Haunted by a traumatic event in her past, a med school dropout finds a shocking way to teach a few lessons in this genre-twisting awards contender.

Names you might know:

Starring Carrie Mulligan (The Dig, An Education), the film boasts an impressive supporting cast with Alison Brie, Connie Britton, Laverne Cox, Bo Burnham, Alfred Molina, Adam Brody, Max Greenfield, and Molly Shannon. Produced by Margot Robbie, it’s written and directed by Emerald Fennell, who is the showrunner for Killing Eve, and also plays Camilla Parker Bowles in The Crown.

Why it’s worth your time:

With a truly original script, an all-star cast, and a conversation-driving theme, Promising Young Woman is the rare film that will provoke you and stay with you.

But brace yourself, for it will also mess with you. That is exactly the point, as this is a story that scrapes at the ways that people mess with each other.

The skill here is in the film’s ability to thwart your expectations. It begins with Carey Mulligan, who got her start in Jane Austen adaptations, and broke out in her Oscar-nominated turn as an English schoolgirl in An Education. “Sweet” is how the Coen brothers described her when they cast her in Inside Llewyn Davis. “I used to have a typecast thing, and I fought my age and baby face,” she told the Guardian in 2014.

You have not met this version of Mulligan. All grown up and all American, she’s a 30-year-old every woman, except for the fact she was once a promising med student who somehow ended up living at home with her parents, spending her nights with strangers at late night clubs.
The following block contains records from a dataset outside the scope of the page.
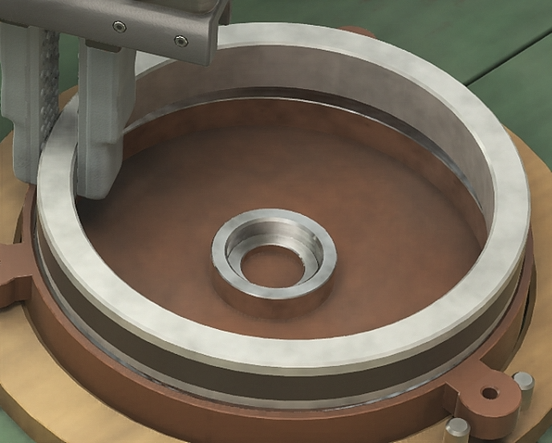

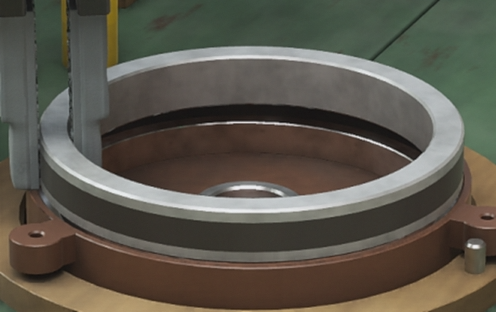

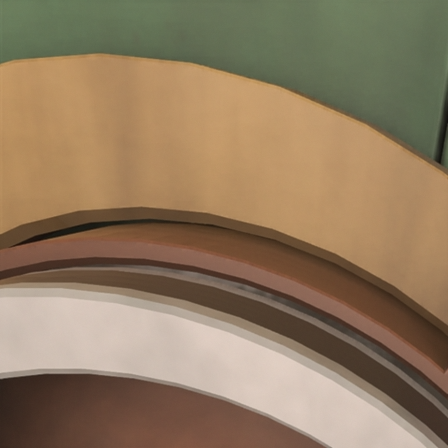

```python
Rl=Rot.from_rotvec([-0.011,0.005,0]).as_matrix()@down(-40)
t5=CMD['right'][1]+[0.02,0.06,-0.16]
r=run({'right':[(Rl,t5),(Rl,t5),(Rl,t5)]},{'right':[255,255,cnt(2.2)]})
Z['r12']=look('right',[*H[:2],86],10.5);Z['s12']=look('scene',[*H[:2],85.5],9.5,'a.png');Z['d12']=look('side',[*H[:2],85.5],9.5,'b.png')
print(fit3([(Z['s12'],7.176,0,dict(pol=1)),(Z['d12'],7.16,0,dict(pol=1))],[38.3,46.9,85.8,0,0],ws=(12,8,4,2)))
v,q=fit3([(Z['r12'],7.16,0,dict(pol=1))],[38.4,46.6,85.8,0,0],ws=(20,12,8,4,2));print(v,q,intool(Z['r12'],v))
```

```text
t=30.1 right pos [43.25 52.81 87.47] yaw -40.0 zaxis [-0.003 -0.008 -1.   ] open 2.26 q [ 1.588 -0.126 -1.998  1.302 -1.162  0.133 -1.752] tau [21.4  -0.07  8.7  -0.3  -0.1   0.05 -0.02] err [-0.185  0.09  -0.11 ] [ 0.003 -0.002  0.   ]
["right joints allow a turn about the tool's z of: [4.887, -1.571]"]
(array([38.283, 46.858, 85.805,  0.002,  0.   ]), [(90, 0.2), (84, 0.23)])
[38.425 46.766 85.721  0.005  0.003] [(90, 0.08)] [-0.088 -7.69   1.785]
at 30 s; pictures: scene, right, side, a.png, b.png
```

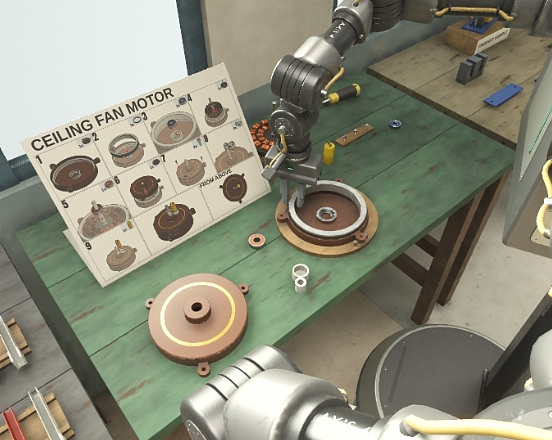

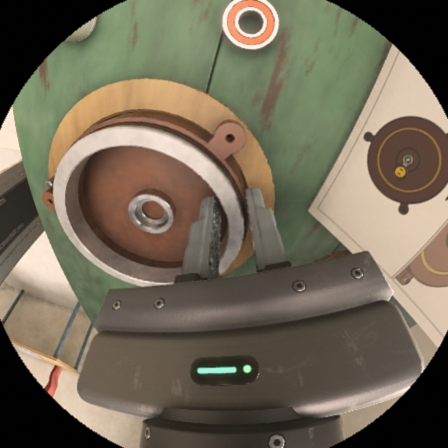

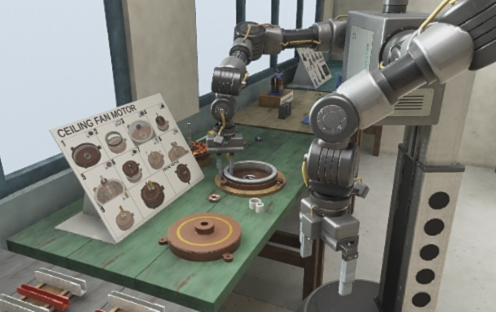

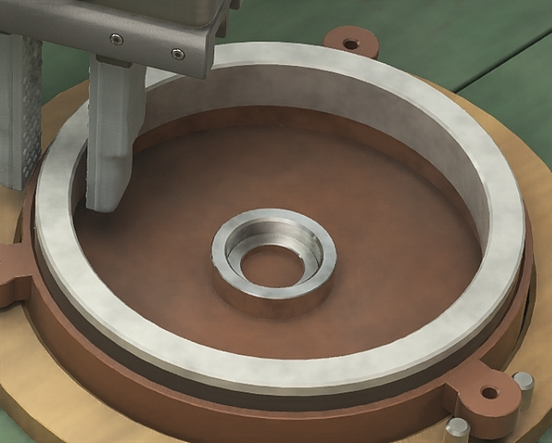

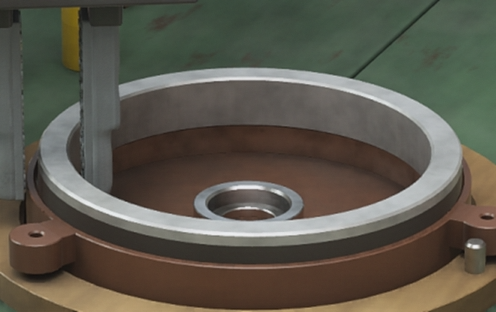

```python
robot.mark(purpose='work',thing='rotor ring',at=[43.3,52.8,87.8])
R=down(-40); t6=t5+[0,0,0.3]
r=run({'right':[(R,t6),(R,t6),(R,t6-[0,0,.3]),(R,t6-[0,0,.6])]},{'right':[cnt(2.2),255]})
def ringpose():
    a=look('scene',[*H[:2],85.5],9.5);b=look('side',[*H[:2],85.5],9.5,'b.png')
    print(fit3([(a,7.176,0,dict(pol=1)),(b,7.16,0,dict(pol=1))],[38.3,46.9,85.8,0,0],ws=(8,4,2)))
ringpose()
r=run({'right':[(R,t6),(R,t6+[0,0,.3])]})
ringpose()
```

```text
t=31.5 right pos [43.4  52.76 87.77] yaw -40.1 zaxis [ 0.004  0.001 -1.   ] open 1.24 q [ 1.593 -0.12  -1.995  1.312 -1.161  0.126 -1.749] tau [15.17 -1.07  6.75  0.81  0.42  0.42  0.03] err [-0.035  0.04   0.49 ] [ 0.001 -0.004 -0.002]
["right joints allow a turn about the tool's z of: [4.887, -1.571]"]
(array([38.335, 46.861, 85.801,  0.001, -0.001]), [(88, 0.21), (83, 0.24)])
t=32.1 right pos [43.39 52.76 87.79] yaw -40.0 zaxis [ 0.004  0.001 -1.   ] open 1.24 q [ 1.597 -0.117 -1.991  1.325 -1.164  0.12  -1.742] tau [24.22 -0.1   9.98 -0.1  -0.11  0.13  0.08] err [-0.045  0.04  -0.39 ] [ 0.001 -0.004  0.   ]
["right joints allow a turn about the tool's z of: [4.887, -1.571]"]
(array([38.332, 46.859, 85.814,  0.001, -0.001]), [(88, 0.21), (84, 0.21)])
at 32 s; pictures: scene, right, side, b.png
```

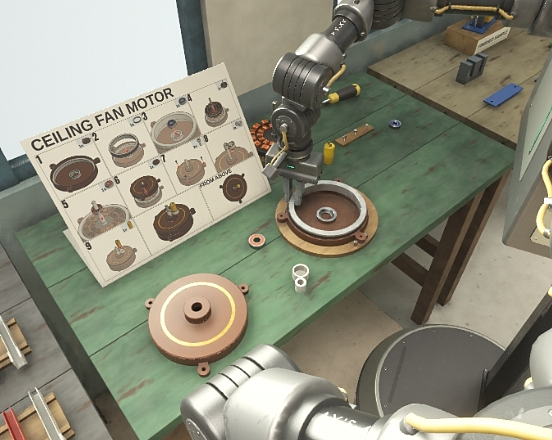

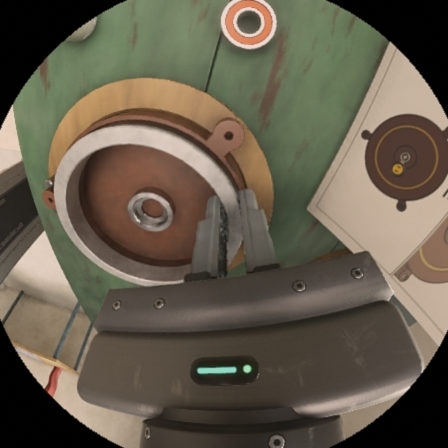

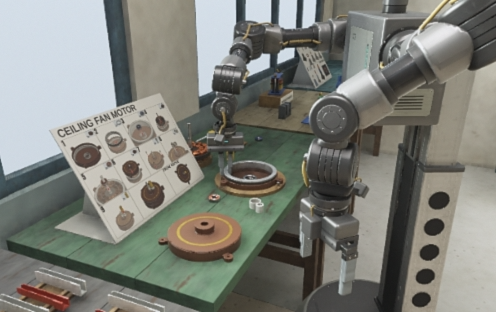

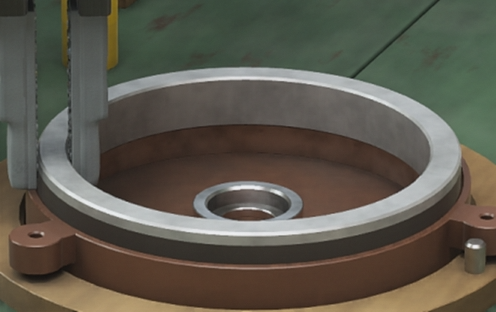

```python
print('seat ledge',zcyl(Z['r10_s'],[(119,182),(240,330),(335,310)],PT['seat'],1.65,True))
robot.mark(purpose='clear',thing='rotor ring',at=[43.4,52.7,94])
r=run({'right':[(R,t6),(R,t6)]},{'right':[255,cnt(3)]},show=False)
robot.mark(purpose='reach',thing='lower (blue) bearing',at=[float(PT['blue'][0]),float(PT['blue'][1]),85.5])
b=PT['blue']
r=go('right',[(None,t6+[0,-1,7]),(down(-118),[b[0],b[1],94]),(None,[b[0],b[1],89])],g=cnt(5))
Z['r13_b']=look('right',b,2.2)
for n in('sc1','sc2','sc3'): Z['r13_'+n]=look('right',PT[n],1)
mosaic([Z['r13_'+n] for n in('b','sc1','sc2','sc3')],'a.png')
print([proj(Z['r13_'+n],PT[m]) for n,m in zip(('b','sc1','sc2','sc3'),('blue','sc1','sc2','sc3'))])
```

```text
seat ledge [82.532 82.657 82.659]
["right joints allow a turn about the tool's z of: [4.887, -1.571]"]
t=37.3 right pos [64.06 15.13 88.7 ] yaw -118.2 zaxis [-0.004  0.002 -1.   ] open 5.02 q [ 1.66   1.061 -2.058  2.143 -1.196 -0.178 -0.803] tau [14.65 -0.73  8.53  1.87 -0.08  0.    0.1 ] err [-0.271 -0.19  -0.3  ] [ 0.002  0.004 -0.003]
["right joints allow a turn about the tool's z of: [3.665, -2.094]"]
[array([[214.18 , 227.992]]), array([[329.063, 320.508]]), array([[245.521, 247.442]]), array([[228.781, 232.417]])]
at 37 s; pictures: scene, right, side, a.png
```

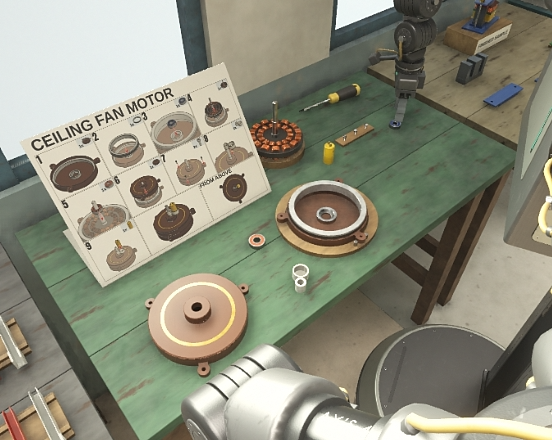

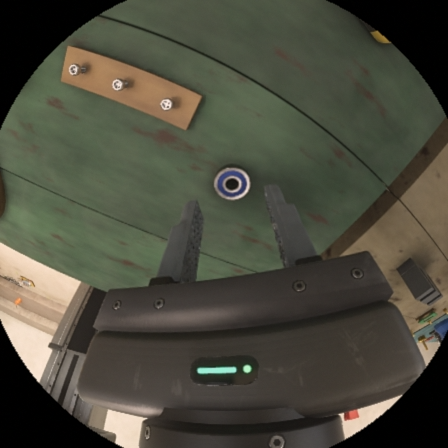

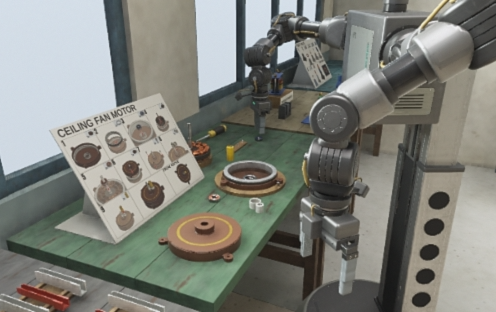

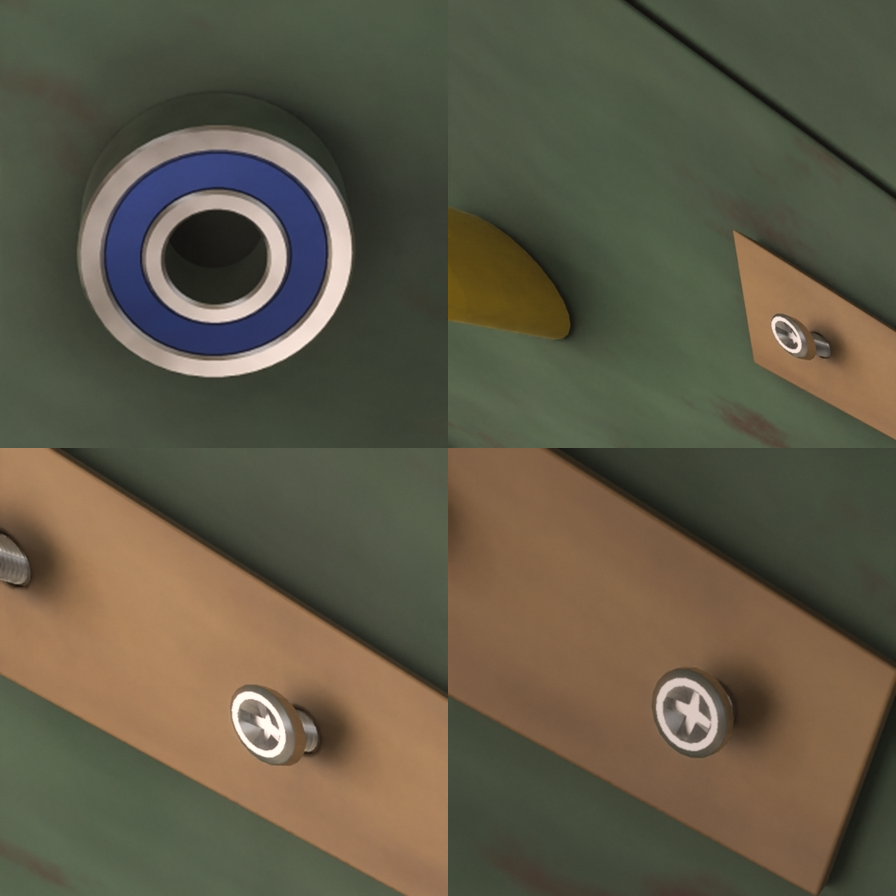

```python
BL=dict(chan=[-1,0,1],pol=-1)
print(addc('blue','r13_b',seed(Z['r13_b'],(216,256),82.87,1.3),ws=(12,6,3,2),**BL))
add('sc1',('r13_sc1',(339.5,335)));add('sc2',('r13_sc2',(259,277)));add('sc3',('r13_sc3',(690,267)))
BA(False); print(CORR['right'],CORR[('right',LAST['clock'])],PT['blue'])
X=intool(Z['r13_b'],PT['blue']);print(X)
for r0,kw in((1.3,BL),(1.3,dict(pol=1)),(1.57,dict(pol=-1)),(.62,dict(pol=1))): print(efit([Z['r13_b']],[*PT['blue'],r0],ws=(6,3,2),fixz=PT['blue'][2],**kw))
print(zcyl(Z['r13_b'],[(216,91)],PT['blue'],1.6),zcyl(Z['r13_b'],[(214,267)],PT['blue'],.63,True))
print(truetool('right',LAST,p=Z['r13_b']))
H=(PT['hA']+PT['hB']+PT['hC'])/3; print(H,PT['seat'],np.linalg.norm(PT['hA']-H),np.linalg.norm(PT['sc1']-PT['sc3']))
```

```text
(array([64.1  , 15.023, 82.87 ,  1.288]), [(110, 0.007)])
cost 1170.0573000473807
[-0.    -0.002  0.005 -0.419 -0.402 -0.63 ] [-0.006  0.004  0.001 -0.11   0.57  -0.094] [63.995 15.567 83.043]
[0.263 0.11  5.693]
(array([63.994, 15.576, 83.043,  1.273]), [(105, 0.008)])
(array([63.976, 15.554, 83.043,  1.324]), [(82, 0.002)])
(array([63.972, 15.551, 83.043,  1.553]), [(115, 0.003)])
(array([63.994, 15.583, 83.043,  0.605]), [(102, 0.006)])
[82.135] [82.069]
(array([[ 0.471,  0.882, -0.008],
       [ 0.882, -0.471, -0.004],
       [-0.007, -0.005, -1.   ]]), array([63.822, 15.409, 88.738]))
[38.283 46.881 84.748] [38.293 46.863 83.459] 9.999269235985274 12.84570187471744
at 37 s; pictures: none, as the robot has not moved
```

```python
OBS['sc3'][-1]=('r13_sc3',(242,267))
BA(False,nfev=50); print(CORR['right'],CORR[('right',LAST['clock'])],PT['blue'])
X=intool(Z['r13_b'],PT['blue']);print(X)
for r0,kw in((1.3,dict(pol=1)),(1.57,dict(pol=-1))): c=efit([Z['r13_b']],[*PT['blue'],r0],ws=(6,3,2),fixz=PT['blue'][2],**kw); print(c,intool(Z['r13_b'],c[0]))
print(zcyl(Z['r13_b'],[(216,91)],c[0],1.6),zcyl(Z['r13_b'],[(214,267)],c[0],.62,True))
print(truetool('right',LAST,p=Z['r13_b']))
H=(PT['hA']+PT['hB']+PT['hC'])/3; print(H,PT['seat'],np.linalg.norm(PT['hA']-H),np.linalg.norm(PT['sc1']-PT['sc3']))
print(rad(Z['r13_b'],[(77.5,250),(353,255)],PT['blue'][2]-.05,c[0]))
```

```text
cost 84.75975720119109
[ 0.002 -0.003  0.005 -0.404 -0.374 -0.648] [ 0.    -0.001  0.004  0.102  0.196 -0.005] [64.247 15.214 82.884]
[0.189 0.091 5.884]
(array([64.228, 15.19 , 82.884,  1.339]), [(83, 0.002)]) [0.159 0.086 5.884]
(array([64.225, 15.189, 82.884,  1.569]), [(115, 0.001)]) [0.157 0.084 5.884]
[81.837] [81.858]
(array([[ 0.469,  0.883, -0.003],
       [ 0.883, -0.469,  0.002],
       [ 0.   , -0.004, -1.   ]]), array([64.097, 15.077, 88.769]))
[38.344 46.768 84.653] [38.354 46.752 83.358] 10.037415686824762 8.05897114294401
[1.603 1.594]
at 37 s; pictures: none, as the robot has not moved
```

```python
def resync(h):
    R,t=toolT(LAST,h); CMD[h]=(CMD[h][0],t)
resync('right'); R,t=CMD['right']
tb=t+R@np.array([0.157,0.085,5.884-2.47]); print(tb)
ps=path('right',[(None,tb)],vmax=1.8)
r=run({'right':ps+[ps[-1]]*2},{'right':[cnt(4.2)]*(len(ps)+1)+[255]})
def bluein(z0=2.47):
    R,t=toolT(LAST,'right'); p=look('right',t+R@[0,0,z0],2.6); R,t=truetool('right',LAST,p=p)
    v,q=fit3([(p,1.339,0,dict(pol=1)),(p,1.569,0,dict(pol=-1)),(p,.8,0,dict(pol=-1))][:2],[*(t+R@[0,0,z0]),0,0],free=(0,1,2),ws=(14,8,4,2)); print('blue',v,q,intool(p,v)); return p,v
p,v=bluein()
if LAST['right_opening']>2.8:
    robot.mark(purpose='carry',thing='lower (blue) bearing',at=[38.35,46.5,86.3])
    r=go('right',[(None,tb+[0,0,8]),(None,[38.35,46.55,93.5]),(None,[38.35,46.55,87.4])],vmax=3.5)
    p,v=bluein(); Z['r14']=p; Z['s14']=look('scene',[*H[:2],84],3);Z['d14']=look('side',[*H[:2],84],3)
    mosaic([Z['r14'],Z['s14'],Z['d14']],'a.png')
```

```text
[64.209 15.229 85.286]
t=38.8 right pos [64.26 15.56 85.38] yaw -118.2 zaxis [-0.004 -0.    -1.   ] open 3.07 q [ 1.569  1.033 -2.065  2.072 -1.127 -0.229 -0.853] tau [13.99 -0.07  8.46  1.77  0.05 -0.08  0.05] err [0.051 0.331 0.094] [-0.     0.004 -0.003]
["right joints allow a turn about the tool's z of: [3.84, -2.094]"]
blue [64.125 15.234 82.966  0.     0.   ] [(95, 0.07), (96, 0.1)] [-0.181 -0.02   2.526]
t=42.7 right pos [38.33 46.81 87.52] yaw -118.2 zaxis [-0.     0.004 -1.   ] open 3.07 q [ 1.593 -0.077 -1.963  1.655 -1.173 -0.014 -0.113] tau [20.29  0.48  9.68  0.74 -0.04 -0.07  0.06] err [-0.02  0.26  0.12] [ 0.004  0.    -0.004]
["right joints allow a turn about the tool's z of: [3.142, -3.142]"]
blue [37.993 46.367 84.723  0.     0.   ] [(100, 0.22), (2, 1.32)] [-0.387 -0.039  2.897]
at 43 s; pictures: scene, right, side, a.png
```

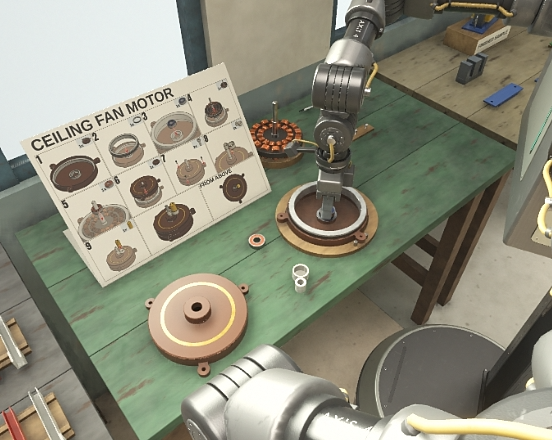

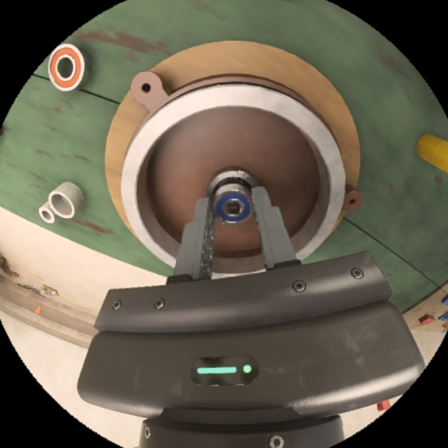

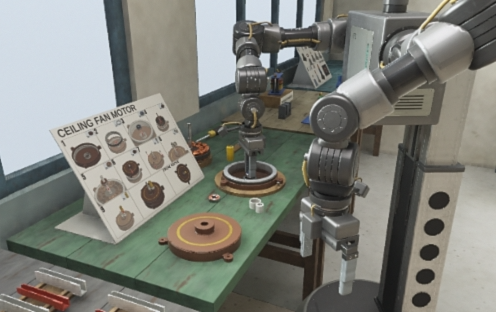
For reasons we will come to understand, she is now a jaded barista with no apparent ambition.

The script masters a few dramatic tonal shifts, hovering between a dark comedy, with sharp-elbowed banter and satirical punches, and a psychological thriller. Yet there’s also a promising young romance and a scene that will make you think you’ve been dropped into an indie rom-com. Then, suddenly, a queasiness sets in, along with the realization that your own assumptions were—much like those of the characters—very wrong. Actors known for their network sitcom chops, like Max Greenfield and Adam Brody, goad you into thinking you’re entering lighter territory again, when your stomach plummets once more, the sudden realization that the funny, flattering, protective person who offered to save our protagonist from the creeps is actually one of them.

Stick around for the ending, as there’s a pay off—and you likely won’t see it coming.

The takeaway:

Brace yourself for this rattling awards contender, for it will mess with you, but it will also stay with you.

Watch it with:

A friend from school days, as you might want to talk about it afterward. There are moments when I felt like it should be slipped into freshman (or med school) orientation. But as Mulligan herself explains it, “This is a film that you want to see, you don’t feel like you ought to.”

Worth noting:

While rape is not actually depicted, there is a phone video that a character watches which depicts a rape. There’s also a violent scene in the third act.